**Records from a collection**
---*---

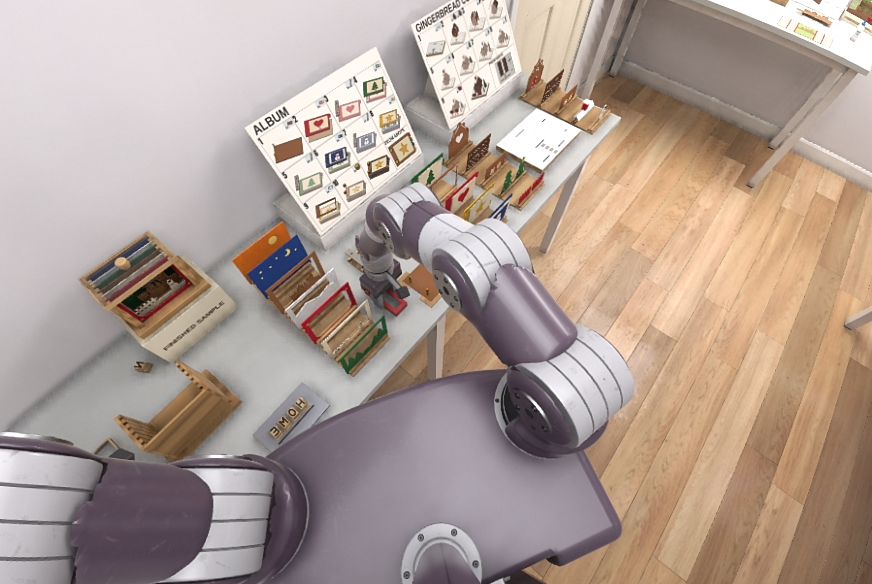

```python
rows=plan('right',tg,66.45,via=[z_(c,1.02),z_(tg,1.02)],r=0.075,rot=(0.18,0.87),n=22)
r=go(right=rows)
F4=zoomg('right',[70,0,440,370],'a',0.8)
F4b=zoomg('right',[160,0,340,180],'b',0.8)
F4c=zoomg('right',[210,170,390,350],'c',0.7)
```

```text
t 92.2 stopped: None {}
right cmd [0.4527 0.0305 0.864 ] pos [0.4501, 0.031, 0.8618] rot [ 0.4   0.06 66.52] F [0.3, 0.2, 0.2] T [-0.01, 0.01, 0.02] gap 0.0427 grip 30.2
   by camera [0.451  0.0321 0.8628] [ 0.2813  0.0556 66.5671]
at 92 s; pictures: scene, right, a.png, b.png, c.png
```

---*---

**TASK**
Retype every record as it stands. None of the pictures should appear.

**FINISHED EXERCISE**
```python
rows=plan('right',tg,66.45,via=[z_(c,1.02),z_(tg,1.02)],r=0.075,rot=(0.18,0.87),n=22)
r=go(right=rows)
F4=zoomg('right',[70,0,440,370],'a',0.8)
F4b=zoomg('right',[160,0,340,180],'b',0.8)
F4c=zoomg('right',[210,170,390,350],'c',0.7)
```

```text
t 92.2 stopped: None {}
right cmd [0.4527 0.0305 0.864 ] pos [0.4501, 0.031, 0.8618] rot [ 0.4   0.06 66.52] F [0.3, 0.2, 0.2] T [-0.01, 0.01, 0.02] gap 0.0427 grip 30.2
   by camera [0.451  0.0321 0.8628] [ 0.2813  0.0556 66.5671]
at 92 s; pictures: scene, right, a.png, b.png, c.png
```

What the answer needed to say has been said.